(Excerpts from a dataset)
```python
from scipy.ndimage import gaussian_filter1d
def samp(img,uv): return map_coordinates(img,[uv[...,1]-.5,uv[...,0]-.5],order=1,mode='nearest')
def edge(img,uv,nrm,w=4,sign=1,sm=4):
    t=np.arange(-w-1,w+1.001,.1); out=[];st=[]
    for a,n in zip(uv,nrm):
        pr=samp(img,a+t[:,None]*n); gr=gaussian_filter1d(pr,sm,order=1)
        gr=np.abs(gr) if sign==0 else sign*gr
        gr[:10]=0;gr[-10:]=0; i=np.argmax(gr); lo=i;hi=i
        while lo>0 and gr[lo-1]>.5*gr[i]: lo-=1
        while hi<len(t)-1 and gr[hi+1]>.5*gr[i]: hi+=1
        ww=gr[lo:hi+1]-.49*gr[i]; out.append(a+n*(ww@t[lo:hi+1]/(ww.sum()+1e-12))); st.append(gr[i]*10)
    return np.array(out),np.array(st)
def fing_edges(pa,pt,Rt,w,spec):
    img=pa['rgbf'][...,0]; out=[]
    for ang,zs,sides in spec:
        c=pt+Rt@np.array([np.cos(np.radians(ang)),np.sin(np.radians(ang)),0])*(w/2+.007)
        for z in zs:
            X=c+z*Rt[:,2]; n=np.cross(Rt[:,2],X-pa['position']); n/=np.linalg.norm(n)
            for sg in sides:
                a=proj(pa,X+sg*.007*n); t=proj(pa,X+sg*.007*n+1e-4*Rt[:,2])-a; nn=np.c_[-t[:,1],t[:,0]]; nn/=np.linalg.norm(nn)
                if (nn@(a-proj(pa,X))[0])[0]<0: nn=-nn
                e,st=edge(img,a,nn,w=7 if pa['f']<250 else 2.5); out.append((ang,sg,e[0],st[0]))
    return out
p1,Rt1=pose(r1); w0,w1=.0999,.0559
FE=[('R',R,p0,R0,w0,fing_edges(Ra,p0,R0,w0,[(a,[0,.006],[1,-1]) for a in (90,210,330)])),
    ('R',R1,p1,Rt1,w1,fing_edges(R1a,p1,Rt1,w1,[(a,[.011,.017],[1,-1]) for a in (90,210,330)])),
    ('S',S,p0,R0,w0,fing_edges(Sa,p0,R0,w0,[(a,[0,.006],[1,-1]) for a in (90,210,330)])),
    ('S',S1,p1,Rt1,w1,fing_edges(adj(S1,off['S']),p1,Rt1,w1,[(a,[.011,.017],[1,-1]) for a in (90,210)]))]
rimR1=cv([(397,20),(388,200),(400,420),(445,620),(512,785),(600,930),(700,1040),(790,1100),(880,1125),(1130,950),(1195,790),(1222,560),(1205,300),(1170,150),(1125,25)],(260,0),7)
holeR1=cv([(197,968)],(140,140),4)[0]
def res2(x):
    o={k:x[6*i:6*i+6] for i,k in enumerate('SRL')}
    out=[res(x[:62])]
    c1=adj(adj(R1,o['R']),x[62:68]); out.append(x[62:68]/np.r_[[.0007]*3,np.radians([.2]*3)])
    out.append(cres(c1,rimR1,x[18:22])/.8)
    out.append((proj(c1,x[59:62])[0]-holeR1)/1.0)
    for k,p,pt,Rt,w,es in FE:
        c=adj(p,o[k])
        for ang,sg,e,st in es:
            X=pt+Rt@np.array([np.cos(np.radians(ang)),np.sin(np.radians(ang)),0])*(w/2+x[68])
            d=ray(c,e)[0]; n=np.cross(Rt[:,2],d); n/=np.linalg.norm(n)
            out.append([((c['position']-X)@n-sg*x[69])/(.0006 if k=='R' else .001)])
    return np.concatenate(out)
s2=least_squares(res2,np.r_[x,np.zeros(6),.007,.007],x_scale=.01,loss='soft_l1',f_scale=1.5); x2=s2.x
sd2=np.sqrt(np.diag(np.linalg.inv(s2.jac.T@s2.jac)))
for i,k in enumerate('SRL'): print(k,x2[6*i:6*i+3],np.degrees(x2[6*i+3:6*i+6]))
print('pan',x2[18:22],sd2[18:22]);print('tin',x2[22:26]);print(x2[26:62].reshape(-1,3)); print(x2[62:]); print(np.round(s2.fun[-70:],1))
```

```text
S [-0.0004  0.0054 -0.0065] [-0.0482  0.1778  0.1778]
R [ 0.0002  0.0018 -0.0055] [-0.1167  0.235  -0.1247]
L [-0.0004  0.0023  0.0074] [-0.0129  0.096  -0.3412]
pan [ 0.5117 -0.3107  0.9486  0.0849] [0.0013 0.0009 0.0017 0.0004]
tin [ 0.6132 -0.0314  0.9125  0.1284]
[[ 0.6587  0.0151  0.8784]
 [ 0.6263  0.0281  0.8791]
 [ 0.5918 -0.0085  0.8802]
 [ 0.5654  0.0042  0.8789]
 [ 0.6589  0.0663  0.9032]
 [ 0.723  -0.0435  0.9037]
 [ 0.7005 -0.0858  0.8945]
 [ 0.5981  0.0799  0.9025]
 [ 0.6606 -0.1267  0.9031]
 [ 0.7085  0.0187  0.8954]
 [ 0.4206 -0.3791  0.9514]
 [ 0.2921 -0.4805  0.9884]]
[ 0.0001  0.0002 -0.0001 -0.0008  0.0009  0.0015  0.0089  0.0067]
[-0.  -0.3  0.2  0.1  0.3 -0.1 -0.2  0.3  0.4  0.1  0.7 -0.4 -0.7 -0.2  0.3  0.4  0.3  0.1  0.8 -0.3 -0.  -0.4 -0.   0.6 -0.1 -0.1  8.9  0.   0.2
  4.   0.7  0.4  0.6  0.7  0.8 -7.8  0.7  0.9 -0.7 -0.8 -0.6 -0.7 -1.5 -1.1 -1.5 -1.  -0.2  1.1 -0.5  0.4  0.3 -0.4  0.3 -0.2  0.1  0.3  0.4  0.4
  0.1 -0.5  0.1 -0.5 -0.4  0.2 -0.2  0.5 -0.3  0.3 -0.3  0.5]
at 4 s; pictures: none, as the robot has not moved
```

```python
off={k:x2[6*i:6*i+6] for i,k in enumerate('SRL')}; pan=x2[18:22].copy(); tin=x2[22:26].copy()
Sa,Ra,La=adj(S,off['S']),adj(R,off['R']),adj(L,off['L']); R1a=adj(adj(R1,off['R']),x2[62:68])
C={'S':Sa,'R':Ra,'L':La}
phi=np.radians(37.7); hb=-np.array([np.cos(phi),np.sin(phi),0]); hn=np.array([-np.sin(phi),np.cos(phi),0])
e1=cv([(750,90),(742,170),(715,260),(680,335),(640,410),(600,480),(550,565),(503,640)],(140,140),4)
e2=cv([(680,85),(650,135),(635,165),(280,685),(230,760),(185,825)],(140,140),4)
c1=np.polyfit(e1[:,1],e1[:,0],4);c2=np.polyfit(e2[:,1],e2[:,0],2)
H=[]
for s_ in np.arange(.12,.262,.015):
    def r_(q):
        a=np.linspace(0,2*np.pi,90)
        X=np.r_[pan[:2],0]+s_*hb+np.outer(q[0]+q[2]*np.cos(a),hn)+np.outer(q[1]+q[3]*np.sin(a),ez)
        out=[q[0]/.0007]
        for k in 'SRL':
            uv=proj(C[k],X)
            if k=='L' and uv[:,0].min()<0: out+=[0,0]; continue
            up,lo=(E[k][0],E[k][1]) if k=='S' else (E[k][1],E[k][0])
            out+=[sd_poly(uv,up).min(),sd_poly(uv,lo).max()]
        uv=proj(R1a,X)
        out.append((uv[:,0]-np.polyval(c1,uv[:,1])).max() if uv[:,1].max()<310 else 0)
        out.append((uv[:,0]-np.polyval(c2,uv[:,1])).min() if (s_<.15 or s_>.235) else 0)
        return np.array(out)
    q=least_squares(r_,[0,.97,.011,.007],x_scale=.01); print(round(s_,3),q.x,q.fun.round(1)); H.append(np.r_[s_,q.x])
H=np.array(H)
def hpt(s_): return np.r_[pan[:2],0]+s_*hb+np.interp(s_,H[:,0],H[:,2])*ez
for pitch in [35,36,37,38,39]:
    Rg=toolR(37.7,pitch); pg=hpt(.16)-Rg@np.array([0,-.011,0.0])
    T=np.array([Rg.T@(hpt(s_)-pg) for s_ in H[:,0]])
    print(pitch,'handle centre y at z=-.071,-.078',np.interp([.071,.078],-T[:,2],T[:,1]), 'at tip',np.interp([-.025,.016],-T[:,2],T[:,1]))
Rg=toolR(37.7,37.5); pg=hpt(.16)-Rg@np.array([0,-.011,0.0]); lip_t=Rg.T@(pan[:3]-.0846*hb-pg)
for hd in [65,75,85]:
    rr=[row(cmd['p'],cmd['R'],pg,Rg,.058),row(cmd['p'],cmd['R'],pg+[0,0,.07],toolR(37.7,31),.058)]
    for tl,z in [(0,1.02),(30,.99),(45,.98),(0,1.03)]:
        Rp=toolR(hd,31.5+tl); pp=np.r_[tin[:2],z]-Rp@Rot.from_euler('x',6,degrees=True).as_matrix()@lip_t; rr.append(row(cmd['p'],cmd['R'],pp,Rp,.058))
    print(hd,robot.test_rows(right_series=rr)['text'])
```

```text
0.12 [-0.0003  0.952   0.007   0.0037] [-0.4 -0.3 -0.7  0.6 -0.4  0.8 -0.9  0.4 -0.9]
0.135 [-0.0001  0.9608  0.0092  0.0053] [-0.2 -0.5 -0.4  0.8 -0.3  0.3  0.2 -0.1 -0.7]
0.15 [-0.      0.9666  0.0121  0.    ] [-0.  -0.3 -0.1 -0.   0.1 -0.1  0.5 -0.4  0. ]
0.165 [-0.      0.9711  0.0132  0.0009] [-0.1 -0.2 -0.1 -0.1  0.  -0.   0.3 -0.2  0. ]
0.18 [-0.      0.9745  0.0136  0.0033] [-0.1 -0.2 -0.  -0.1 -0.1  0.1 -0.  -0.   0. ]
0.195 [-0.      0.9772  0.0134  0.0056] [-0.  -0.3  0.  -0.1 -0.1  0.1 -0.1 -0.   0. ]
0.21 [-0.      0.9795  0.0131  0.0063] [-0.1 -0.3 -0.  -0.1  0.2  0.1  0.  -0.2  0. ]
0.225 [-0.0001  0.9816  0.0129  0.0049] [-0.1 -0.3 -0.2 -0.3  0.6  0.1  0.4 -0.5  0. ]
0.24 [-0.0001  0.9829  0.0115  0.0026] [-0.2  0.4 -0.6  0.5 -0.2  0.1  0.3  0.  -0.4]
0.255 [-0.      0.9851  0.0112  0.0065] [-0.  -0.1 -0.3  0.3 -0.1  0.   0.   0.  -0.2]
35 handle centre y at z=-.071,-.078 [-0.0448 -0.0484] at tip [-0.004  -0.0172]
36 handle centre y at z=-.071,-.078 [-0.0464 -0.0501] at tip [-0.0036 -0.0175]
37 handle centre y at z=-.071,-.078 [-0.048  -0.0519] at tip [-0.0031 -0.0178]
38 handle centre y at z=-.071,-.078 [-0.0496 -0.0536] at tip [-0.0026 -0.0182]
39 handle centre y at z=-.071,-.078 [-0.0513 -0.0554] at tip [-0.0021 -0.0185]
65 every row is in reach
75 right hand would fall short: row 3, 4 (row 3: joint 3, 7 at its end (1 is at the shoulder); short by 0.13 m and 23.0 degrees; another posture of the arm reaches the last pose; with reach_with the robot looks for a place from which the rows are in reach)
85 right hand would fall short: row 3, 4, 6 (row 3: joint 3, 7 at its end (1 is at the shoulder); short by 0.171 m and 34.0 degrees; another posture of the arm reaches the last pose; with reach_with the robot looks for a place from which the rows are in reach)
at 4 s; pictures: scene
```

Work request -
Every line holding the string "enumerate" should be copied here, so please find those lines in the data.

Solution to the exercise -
    o={k:x[6*i:6*i+6] for i,k in enumerate('SRL')}
for i,k in enumerate('SRL'): print(k,x2[6*i:6*i+3],np.degrees(x2[6*i+3:6*i+6]))
off={k:x2[6*i:6*i+6] for i,k in enumerate('SRL')}; pan=x2[18:22].copy(); tin=x2[22:26].copy()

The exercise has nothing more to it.